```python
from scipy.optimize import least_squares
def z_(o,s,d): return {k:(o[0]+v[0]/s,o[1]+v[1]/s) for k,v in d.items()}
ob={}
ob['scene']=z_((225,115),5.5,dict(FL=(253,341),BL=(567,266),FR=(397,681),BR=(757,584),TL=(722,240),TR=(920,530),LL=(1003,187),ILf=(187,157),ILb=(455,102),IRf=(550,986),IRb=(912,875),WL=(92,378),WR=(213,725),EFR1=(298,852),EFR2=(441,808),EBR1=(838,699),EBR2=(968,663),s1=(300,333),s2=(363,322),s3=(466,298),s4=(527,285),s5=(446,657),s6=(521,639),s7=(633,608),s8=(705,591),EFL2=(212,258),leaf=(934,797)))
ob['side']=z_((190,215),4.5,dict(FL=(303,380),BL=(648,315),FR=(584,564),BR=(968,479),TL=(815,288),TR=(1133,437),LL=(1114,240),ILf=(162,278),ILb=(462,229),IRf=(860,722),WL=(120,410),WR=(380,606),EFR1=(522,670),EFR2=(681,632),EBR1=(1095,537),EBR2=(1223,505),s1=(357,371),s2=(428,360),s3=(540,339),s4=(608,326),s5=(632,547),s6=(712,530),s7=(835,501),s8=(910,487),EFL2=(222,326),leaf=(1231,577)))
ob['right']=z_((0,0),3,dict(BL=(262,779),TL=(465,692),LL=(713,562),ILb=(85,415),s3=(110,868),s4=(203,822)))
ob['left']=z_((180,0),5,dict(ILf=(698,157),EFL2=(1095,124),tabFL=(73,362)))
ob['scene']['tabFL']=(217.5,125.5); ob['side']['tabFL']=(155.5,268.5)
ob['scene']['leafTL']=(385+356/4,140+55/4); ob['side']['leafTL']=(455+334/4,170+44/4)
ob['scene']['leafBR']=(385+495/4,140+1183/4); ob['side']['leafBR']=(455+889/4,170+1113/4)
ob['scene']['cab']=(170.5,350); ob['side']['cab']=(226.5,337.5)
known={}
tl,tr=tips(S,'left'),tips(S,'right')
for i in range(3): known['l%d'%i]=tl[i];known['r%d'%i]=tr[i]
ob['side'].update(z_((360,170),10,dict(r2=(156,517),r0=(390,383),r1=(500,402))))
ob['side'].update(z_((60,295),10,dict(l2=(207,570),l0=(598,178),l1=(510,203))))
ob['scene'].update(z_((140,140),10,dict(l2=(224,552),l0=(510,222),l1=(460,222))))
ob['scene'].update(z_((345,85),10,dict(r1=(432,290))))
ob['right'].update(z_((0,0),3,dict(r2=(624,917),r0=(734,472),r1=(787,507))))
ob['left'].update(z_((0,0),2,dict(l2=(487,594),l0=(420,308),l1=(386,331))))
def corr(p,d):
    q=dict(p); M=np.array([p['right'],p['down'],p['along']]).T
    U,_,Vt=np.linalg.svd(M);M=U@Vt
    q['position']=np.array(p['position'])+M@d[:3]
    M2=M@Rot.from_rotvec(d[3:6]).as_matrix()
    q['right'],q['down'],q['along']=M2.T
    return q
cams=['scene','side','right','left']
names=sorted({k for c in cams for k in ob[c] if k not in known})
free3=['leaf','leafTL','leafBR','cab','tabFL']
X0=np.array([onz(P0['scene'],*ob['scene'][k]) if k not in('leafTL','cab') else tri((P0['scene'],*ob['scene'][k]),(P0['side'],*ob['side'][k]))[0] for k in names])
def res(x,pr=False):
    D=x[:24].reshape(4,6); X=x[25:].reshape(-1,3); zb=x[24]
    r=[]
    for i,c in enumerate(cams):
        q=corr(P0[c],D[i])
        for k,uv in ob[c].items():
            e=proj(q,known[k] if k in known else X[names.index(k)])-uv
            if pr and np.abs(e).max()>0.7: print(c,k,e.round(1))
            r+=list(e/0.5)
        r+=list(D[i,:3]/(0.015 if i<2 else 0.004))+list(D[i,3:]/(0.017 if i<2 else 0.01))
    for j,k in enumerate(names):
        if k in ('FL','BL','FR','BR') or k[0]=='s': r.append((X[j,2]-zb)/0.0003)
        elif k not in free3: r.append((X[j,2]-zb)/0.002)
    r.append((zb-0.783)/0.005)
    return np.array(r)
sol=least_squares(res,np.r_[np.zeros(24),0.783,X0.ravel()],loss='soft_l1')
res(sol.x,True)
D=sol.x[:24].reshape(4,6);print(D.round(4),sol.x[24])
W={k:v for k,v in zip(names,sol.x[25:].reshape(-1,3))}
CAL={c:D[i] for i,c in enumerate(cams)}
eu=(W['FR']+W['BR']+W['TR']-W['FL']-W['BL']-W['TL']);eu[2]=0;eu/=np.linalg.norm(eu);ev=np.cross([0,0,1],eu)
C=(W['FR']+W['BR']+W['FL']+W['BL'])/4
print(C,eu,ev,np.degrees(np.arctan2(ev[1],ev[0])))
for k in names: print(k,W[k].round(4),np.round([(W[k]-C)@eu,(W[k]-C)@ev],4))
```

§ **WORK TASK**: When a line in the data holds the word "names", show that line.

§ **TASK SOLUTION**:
names=sorted({k for c in cams for k in ob[c] if k not in known})
X0=np.array([onz(P0['scene'],*ob['scene'][k]) if k not in('leafTL','cab') else tri((P0['scene'],*ob['scene'][k]),(P0['side'],*ob['side'][k]))[0] for k in names])
            e=proj(q,known[k] if k in known else X[names.index(k)])-uv
    for j,k in enumerate(names):
W={k:v for k,v in zip(names,sol.x[25:].reshape(-1,3))}
for k in names: print(k,W[k].round(4),np.round([(W[k]-C)@eu,(W[k]-C)@ev],4))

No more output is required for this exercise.